No pude más. Como una desquiciada me puse a buscar en los cajones de Antonio alguna pista que me diera la explicación de todo lo que estaba pasando. Saqué cajones, desperdigué su contenido por todos lados. De pronto recordé que Antonio guardaba dinero en efectivo para los gastos corrientes en un cajón oculto de su escritorio que tenía una palanca para abrirlo. Adentro, entre billetes y monedas de muchas denominaciones, pegado con diúrex en el piso del cajón, hallé una memoria USB. De inmediato fui por mi laptop. Me encerré en el cuarto y me dispuse a repasar el contenido.
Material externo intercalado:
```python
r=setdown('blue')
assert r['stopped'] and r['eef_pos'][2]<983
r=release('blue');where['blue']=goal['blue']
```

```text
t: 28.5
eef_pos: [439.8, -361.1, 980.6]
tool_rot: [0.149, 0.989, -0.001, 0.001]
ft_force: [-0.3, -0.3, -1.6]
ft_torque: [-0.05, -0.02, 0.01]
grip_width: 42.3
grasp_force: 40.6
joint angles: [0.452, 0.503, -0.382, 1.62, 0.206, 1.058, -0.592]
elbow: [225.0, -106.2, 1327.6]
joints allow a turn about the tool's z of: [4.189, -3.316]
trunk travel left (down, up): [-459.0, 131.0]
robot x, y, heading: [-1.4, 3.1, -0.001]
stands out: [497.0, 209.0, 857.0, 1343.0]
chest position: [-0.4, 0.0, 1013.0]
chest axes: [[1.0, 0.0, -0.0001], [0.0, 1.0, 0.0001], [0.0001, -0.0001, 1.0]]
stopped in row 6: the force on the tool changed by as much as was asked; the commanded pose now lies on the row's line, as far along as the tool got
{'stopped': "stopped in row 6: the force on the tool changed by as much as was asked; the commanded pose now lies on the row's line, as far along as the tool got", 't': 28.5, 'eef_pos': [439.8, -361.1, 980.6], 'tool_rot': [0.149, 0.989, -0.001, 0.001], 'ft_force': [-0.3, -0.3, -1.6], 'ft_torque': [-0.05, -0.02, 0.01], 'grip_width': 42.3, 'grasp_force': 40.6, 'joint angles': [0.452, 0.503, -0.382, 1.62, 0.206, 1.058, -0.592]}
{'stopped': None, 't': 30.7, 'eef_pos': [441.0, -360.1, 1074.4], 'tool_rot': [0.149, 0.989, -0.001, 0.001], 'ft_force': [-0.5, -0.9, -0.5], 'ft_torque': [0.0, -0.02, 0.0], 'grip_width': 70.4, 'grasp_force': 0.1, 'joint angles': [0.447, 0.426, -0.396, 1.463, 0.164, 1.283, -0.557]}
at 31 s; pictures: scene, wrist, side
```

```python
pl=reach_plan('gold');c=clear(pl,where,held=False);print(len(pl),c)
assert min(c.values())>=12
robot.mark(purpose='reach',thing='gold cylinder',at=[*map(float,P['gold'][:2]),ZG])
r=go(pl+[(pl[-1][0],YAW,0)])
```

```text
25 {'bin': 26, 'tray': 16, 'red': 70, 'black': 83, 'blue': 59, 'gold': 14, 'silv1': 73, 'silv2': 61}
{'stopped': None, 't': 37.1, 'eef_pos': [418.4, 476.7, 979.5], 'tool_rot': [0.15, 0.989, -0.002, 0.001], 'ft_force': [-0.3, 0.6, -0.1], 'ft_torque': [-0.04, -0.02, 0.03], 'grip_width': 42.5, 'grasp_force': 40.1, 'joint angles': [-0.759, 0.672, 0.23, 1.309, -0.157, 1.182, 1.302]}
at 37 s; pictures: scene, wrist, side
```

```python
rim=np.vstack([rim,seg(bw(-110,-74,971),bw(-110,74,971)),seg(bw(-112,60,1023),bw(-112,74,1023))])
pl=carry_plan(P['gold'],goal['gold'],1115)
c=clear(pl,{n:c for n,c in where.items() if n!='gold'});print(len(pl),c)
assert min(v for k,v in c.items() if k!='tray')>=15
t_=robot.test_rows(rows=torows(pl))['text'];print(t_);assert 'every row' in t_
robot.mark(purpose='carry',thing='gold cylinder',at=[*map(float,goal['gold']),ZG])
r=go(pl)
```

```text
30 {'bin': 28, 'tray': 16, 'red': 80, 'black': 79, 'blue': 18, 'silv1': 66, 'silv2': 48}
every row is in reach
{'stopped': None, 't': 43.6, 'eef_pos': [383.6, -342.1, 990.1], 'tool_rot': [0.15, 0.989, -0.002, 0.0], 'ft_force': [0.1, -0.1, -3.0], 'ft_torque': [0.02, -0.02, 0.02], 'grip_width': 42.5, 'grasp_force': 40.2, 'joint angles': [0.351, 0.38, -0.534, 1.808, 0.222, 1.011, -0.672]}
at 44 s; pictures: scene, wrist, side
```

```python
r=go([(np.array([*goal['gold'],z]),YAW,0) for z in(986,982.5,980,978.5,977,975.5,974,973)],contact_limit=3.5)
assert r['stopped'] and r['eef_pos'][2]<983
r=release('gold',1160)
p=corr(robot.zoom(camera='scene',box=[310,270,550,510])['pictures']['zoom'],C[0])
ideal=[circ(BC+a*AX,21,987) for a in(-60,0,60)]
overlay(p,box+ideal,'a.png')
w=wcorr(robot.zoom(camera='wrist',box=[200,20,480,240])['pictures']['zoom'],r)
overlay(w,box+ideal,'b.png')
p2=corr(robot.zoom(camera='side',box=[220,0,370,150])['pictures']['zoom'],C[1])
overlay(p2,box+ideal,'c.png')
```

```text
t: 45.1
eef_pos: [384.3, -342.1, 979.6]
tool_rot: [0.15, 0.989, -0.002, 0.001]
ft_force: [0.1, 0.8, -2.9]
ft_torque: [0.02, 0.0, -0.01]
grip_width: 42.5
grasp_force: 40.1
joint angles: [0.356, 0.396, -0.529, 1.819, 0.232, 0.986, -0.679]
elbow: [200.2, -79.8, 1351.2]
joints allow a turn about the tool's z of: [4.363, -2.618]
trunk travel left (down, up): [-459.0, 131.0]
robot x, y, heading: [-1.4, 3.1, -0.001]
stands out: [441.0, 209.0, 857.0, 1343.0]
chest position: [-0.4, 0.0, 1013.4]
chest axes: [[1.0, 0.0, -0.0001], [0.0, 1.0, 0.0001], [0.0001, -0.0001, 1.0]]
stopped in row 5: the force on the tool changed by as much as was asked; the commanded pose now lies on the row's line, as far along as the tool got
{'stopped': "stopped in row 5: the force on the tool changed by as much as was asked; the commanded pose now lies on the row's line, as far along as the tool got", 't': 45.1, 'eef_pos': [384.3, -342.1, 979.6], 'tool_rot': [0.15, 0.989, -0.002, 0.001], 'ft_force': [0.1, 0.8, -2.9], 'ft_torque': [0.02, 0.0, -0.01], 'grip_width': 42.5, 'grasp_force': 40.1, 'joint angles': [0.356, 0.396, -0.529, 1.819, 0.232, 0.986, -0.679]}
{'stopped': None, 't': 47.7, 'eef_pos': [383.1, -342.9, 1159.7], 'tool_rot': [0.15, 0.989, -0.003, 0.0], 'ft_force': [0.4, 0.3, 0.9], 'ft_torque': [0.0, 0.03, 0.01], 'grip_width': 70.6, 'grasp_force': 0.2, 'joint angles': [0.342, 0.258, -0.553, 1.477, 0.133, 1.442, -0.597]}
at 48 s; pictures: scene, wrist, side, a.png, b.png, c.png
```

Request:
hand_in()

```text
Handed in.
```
Una de las características de la secta angélica del sigilo era su enorme capacidad de fragmentar información. Como en la novela de Ray Bradbury, Fahrenheit 451, cada una de sus integrantes conservaba en la memoria parte de los conocimientos sobre la luz angelmática. Lo que yo no sabía era justo esto: todas las personas integrantes del grupo pasaban por un ritual de iniciación y sólo entonces se les confiaba el conocimiento sagrado. En la época de mi amistad con Julieta, yo me reía hasta las lágrimas cuando ella me hablaba de los trajes especiales, los abalorios y los símbolos de ese ritual para el cual me estaba, según ella, preparando. Nunca la tomé en serio. Me encantaba aprender y también entender conceptos de esos enrevesados de la alquimia y la magia tradicionales, pero jamás esperé llegar a dominar las aguas o el viento, como las alumnas creían poder hacer algún día. Me preguntaba para qué tanto brinco estando el suelo tan parejo. Sí creía en los portales cuánticos, los hoyos negros, la antimateria, los ovnis y hasta en la latisse del doctor Grinberg, que se estaba poniendo de moda en aquel tiempo. Creía, eso sí, poder dominar algún día mi mente. De niña yo veía y jugaba con seres transparentes, espejismos tal vez de mi fantasía desbordada. Sus voces eran de niños. Jugábamos y ellos me protegían de las nanas volviéndome invisible también. Con los años las presencias se quedaron solo en voces cada vez más maduras, quizá como reflejo de mi propio crecimiento. La única vez que se me ocurrió comentarle a una maestra sobre los seres y las voces, mandó traer a mi madre y la directora le sugirió mandarme a terapia durante un mes. Desde entonces callé. Las voces se fueron hasta que conocí a Julieta. Ella las volvió a despertar, aunque nunca se le dije por temor a su rechazo.
Lo que encontré en la USB confirmó mis temores más ocultos: el día de mi boda me habían drogado y después me llevaron a la cámara de la muerte para que se verificara la ceremonia de apareamiento. No fue con un hombre de espaldas anchas y cabello rizado sino con Antonio.
Sin embargo, más adelante sí colocaron a otra persona sobre el sigilo para entregarla al moreno: a Julieta. Extraños cantos de un coro invisible acompañaban el desfile de oficiantes y víctimas propiciatorias. Y es antes de eso quedó grabada otra violación ritual: entre Catalina y Harper subieron a Esperanza al sigilo para que él penetrara. Me pareció mentira que, meses más tarde, ellos mismos habrían de asesinarla. Precisamente la noche que descubrí la cámara secreta. La escena final, con todo y su violencia, me comenzó a aclarar muchas cosas de las que sucedieron y sucedían en mi entorno. Un gesto terminante de Antonio fue toda una revelación.